The personal cloud is about to disrupt the world like the PC did thirty years ago

Personal cloud is a phrase I have heard being used for several years now. The image I have is a virtual storage cloud that contains all of your proprietary data through applications like Dropbox, Evernote and Google Drive. From what I’ve recently learned, this notion only scrapes the surface of both what is possible and what is unfolding right now.

The reason this is such a big deal is because it turns today’s data model on its head. A plethora of big businesses today have many a zero added to the asset column of their balance sheets, due to the vast quantities of personal data about you and me, that they own.  Listening to Doc Searls and Kevin Kox speak, with authority, at my first un-conference hosted by Fifth Quadrant, something that has never really resonated with me is that “you can’t own data, you can own where the data resides but you can’t own data.”

Kevin Cox has always been an advocate for years, in that you should have some say in what happens with the data, about you, that is stored in big business.  The change to Australia’s Freedom of Information Act on 12 March this year has been a significant progression on this topic, part of the recent change is that you can ask an organisation to supply you the information on the data that is you, in the format you want.

What I have come to understand about personal clouds is that you’re not going to have to change anything that’s out there, a personal cloud is just another way to access data, when and where you want, on any device and in real time. A personal cloud transmits the data and simply provides a service. It makes connecting and sharing information safe, accommodating all the devices and operating systems that come and go in our lifetime.  The biggest disruption this will bring is the ability for you, yes you, to own and control your own data, granting permission for any individual, organisation or entity to access it.
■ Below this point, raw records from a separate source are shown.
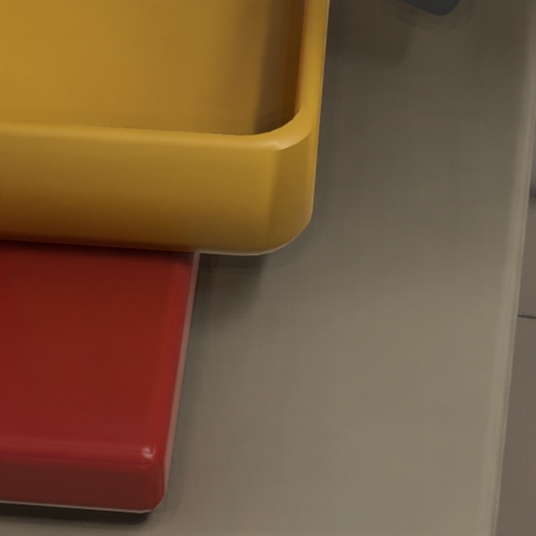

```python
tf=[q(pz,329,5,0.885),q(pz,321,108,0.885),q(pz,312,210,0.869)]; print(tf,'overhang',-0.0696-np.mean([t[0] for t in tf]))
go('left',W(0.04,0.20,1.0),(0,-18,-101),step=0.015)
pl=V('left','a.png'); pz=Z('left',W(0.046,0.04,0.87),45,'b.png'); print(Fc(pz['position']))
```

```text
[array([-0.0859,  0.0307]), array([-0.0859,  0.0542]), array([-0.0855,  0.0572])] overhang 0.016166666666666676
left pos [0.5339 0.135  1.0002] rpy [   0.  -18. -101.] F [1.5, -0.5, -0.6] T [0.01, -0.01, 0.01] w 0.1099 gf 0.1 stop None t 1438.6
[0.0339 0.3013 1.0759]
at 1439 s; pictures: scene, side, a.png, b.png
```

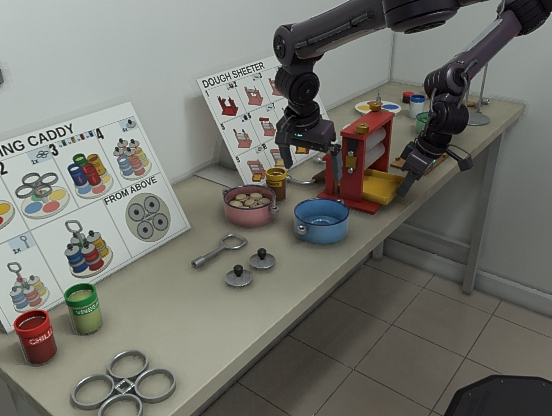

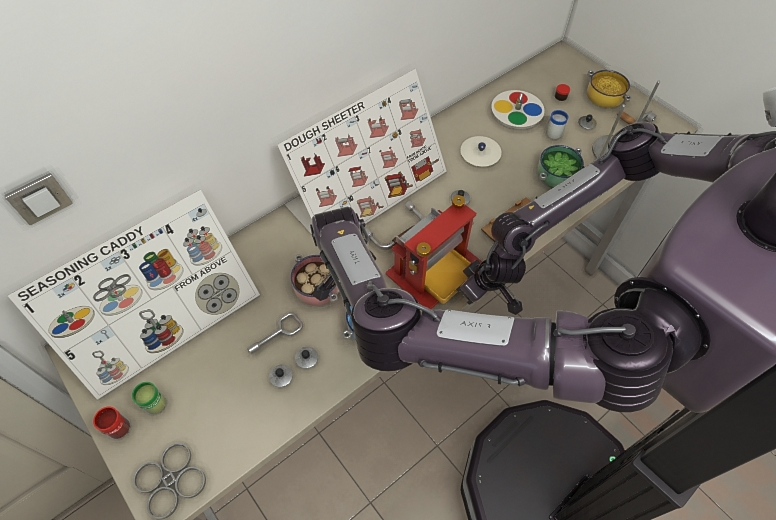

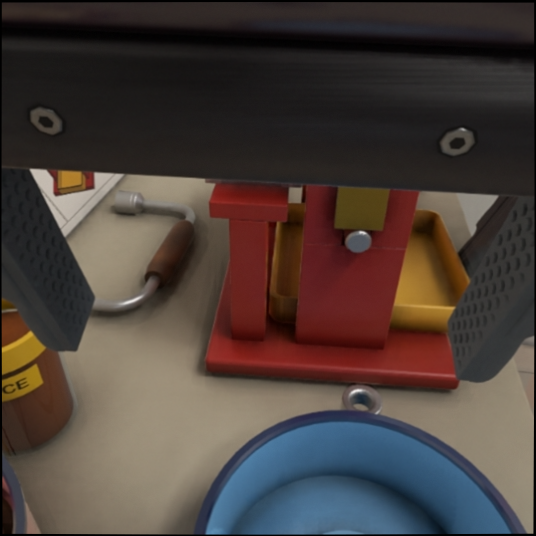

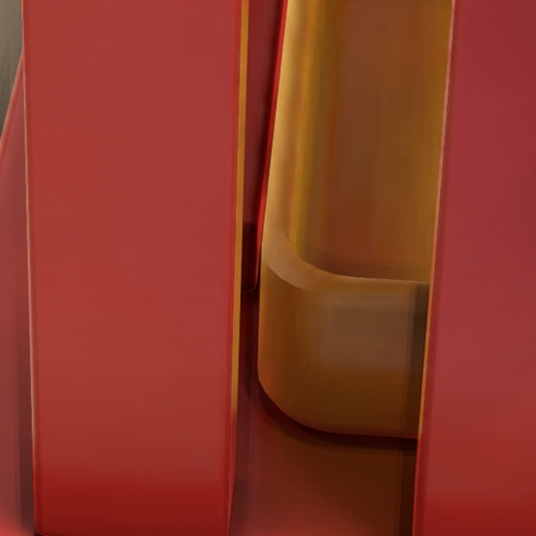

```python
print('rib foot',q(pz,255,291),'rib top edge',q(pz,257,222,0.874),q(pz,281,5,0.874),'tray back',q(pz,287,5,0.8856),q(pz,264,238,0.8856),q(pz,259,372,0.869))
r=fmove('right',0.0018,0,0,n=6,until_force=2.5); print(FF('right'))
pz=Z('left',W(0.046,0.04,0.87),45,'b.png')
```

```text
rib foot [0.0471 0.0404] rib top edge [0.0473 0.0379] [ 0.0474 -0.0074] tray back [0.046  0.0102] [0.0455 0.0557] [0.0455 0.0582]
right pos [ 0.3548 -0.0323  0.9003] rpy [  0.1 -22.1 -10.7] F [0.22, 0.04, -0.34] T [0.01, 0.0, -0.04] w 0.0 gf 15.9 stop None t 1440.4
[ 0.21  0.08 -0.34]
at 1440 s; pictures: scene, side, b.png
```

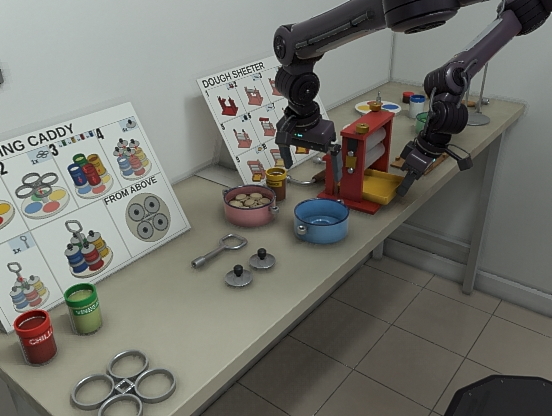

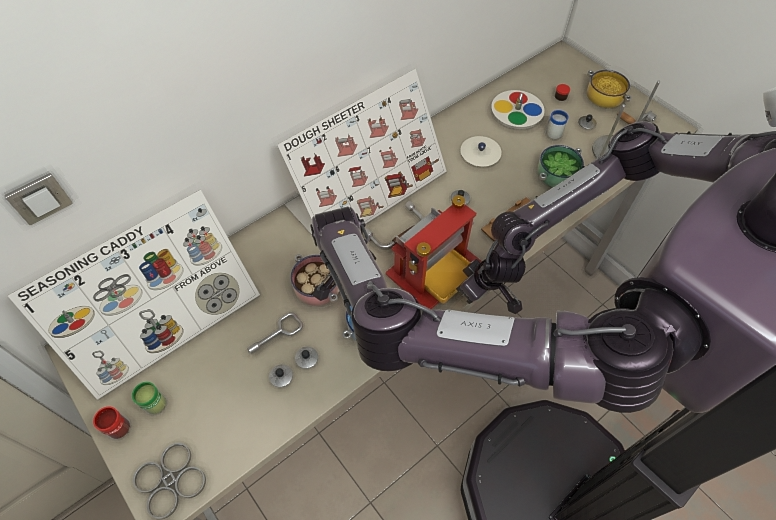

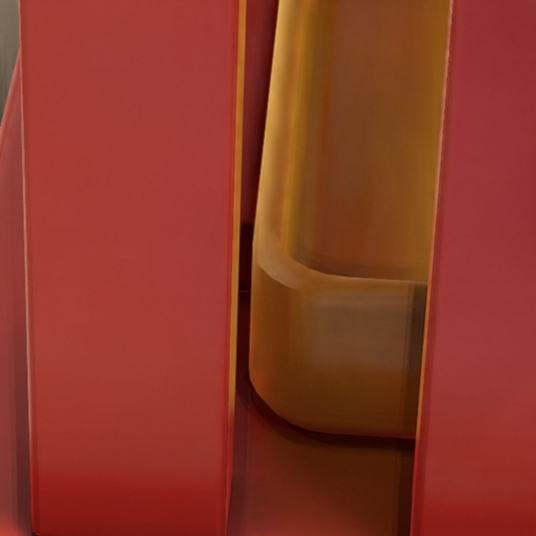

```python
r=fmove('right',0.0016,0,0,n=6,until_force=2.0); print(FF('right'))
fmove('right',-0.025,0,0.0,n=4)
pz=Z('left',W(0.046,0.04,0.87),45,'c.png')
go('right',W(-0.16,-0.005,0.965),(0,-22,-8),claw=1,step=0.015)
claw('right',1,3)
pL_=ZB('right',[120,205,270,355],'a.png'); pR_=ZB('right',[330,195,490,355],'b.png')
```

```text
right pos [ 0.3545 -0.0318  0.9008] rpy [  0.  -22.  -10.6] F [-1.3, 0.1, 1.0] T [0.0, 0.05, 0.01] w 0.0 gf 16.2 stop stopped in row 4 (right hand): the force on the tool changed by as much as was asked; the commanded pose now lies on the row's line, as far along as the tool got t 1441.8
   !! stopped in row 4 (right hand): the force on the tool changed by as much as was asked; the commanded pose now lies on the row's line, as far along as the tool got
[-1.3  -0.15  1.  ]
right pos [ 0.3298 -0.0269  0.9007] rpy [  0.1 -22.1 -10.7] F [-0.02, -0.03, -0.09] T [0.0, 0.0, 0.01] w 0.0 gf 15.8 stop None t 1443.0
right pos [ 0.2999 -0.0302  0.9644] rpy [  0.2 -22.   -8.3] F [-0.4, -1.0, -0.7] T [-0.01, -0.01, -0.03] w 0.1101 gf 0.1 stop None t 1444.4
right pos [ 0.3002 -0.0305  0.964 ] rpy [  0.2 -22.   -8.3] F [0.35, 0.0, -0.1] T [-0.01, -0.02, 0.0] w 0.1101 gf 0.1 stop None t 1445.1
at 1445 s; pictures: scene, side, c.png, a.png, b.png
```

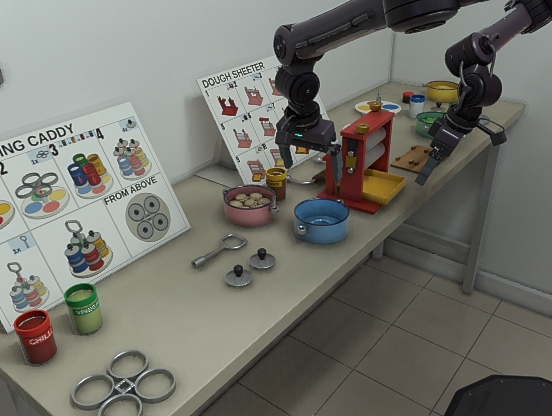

“It will allow you to move information from one organisation to another organisation in a privacy friendly manner ” Cox said. This has the potential to make big business much more efficient. Can you imagine not having to fill-in any forms for a home loan? If you and the organisation (in this case, the bank) agree to share information then this is now possible. Even a simple thing like updating your contact details with all the entities you have relationships with; can now be done by you, through your smartphone at the tap of an authentication application.

From what I understand, the founding technology at Kevin Cox’s WLPC (White Label Personal Clouds) has been built in a lean start up methodology and is functional today. Business is free to build applications on this new underlying infrastructure. Authentication is the most critical element here, a product like WLPC allows a browsing end-user to be automatically known to the website.  You can request information about yourself and also control what the website knows about you. Logins will be replaced by a “common public key, private key PKI technology, https, and cookies.”

You can then share data across the websites, at your discretion, based on your permissions. “When a person logs on to any website and authenticates themselves then a private public key pair is created.  The public key is put in the person’s browser, either directly or with cookies, and the private key is distributed securely to all WLPC enabled websites.  Methods of authentication, that the customer allows, are sent to all the WLPC enabled websites.  The public key/ private key match is reset periodically or whenever there is a new authentication event.”

Doc Searls referenced this change in computing to be as significant as when mainframes were replaced by PC’s and the ‘personal computer revolution’ changed the way business operated.  In the early 80’s, ‘personal computers’ was an oxymoron, several years later “corporate power became personal.” He alluded to the logical possibility that “people may be able to do more with big data than the companies can do themselves.” In the new world of the Internet of Things, devices have their own clouds and people that own the devices will own those clouds. Relationships between customers and companies are going to change. We will be in charge of our data like we are in charge of our devices. Every single thing has a collection of data and you have control and it’s useful to start to “think of the personal cloud as a zone of control.” PCs were not expected to enter big business, networking and the internet wasn’t either, followed by BYOD. While it’s hard to wrap your head around personal clouds, this too (like the disruptive technologies before it) will make business more efficient.

So knowing what I do now, a personal cloud is more like a personal computer – virtual operating system, linked to your own permission identity, controlling your; data, communications, applications, accounts and data-based-business relationships. Allowing you to securely share your data, to entities of your choice, across all your computers, devices and even objects.

It’s an exciting concept and it’s happening today.

Doc Searls is an author of The Cluetrain Manifesto and The Intention Economy: When Customers Take Charge) as well as an alumnus fellow of the Berkman Centre for Internet & Society at Harvard University.

Kevin Cox’s work focuses on private identity management; empowering individuals by giving them control over their online electronic information. Such as an individual proving whom they are through accessing electronic information about themselves or providing the technology so individuals can securely store information about themselves on devices that they physically control. His Australian company, WLPC (White Label Personal Clouds) is one of about 20 companies focusing on novel inventions that will change personal computing the way we know it.